The written instructions generation is a key feature for me (I prefer using charts, but my patterns always include both), as is the ability to make custom stitches. Although I could probably rename existing standard stitches for some of what I do that’s unique, it’s much clearer for knitters if a non-standard cable or textured stitch has a symbol that looks accurate in terms of how it is worked as well as what it looks like when it’s done.
One issue in written instructions that Stitchmastery doesn’t handle is nested repeats. As a workaround, I maintain two text template stylesheets that are identical except for the implicit repeat formatting. Then, I use my “nested repeats” template when most of the program-generated repeats in a chart are contained within repeats I made myself, and then I manually fix the ones that aren’t nested to match the correct formatting in the pattern document itself. But in general, Stitchmastery tends to have nearly every feature I need, even if I didn’t realize at first that it was available to me.

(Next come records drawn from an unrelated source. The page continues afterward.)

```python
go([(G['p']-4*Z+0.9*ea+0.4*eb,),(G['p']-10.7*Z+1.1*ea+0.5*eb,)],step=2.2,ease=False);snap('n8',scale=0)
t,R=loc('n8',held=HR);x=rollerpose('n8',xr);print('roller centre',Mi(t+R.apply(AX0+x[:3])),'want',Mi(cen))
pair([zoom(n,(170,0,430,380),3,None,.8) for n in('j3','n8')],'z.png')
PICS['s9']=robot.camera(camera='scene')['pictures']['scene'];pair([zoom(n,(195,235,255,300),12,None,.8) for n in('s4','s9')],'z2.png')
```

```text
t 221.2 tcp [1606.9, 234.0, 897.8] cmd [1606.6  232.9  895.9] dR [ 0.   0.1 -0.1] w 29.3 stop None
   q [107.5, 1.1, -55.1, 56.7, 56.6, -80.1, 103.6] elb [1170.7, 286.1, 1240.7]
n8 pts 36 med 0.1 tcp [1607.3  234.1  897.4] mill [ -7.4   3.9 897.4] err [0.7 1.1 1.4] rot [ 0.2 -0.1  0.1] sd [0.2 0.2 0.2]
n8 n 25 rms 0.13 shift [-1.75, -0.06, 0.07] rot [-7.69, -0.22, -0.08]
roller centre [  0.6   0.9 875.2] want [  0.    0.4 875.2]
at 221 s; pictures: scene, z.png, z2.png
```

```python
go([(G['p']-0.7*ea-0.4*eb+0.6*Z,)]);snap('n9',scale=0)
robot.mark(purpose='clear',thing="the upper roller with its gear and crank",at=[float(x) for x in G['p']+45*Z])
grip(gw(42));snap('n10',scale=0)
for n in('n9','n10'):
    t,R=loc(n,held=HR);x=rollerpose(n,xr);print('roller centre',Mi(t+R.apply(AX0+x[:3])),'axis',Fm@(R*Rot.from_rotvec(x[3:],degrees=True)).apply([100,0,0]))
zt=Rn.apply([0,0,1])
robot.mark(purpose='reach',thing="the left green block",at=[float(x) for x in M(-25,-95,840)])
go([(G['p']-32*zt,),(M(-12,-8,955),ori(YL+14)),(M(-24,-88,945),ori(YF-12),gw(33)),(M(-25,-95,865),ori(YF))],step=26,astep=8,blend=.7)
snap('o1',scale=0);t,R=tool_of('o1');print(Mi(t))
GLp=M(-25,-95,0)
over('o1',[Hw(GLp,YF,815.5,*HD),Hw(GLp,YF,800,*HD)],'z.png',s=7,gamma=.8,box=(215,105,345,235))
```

I’m always discovering new things about it that make my pattern-writing easier.
5) Please tell us about your latest publication or next exciting project!
My latest pattern is Cloud Forest Socks, which uses one of my favourite techniques — elongated stitches! The texture is surprisingly easy to work, with an intuitive four-round repeat over nearly the entire sock. I made the initial chart and wrote the pattern two years ago (as is my workflow sometimes), and at one point I planned to submit it to a print publication. But when I made a swatch, I loved the results too much to sell the design to someone else! Finally, this spring the pattern made it to the top of my design-sample queue and it turned out beautifully. After making my own sample, I made a big change — I added a second chart with more width to make sure that you get just as much pattern impact from a larger size as you do from a smaller one. That’s one bonus advantage from working the way I do (chart-write-knit): because there is frequently a pause for me between writing the pattern and actually making it, I look at my own work critically and with some distance when I pick it back up. Sometimes that leads to big improvements to the design that I didn’t think of when I first started plugging some cables into a blank Stitchmastery chart diagram!
I have several more designs using Stitchmastery charts on the way in the second half of 2022 as well, including some decidedly on-brand weird inspirations such as a rainbow-coloured insect, computer technology nostalgia, and my love for the most frigid parts of Canadian winters. With lots of patterns in the backlogged sample queue, I always have more ideas than time to knit them!